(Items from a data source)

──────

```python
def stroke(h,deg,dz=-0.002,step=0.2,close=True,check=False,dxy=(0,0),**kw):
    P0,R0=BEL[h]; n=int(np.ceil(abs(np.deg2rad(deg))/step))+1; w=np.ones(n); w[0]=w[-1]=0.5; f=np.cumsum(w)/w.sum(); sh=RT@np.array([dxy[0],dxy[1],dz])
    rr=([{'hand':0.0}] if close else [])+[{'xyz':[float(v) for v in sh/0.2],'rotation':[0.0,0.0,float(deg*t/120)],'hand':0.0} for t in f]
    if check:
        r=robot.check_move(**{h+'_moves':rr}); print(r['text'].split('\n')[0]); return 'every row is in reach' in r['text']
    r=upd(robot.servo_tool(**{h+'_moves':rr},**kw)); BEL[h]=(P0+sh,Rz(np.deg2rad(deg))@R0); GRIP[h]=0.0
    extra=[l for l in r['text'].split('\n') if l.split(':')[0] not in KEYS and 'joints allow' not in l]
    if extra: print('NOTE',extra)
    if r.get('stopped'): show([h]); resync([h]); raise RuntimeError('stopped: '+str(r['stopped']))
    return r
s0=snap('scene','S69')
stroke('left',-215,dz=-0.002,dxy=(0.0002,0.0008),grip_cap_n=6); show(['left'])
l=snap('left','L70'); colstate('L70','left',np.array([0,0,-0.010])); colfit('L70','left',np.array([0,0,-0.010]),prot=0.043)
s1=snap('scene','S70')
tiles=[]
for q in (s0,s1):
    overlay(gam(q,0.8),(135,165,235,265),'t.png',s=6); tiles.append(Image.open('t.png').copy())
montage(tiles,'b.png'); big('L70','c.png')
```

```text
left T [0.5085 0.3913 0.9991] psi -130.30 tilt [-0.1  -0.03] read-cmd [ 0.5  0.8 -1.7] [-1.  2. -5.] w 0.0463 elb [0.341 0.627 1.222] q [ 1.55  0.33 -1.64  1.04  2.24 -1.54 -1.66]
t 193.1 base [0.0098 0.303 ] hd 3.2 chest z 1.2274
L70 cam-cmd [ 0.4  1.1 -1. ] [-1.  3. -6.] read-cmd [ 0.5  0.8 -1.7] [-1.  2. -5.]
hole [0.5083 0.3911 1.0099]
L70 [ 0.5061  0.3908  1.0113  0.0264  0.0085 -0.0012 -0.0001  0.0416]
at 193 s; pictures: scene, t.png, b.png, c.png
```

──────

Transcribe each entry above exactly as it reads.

```python
def stroke(h,deg,dz=-0.002,step=0.2,close=True,check=False,dxy=(0,0),**kw):
    P0,R0=BEL[h]; n=int(np.ceil(abs(np.deg2rad(deg))/step))+1; w=np.ones(n); w[0]=w[-1]=0.5; f=np.cumsum(w)/w.sum(); sh=RT@np.array([dxy[0],dxy[1],dz])
    rr=([{'hand':0.0}] if close else [])+[{'xyz':[float(v) for v in sh/0.2],'rotation':[0.0,0.0,float(deg*t/120)],'hand':0.0} for t in f]
    if check:
        r=robot.check_move(**{h+'_moves':rr}); print(r['text'].split('\n')[0]); return 'every row is in reach' in r['text']
    r=upd(robot.servo_tool(**{h+'_moves':rr},**kw)); BEL[h]=(P0+sh,Rz(np.deg2rad(deg))@R0); GRIP[h]=0.0
    extra=[l for l in r['text'].split('\n') if l.split(':')[0] not in KEYS and 'joints allow' not in l]
    if extra: print('NOTE',extra)
    if r.get('stopped'): show([h]); resync([h]); raise RuntimeError('stopped: '+str(r['stopped']))
    return r
s0=snap('scene','S69')
stroke('left',-215,dz=-0.002,dxy=(0.0002,0.0008),grip_cap_n=6); show(['left'])
l=snap('left','L70'); colstate('L70','left',np.array([0,0,-0.010])); colfit('L70','left',np.array([0,0,-0.010]),prot=0.043)
s1=snap('scene','S70')
tiles=[]
for q in (s0,s1):
    overlay(gam(q,0.8),(135,165,235,265),'t.png',s=6); tiles.append(Image.open('t.png').copy())
montage(tiles,'b.png'); big('L70','c.png')
```

```text
left T [0.5085 0.3913 0.9991] psi -130.30 tilt [-0.1  -0.03] read-cmd [ 0.5  0.8 -1.7] [-1.  2. -5.] w 0.0463 elb [0.341 0.627 1.222] q [ 1.55  0.33 -1.64  1.04  2.24 -1.54 -1.66]
t 193.1 base [0.0098 0.303 ] hd 3.2 chest z 1.2274
L70 cam-cmd [ 0.4  1.1 -1. ] [-1.  3. -6.] read-cmd [ 0.5  0.8 -1.7] [-1.  2. -5.]
hole [0.5083 0.3911 1.0099]
L70 [ 0.5061  0.3908  1.0113  0.0264  0.0085 -0.0012 -0.0001  0.0416]
at 193 s; pictures: scene, t.png, b.png, c.png
```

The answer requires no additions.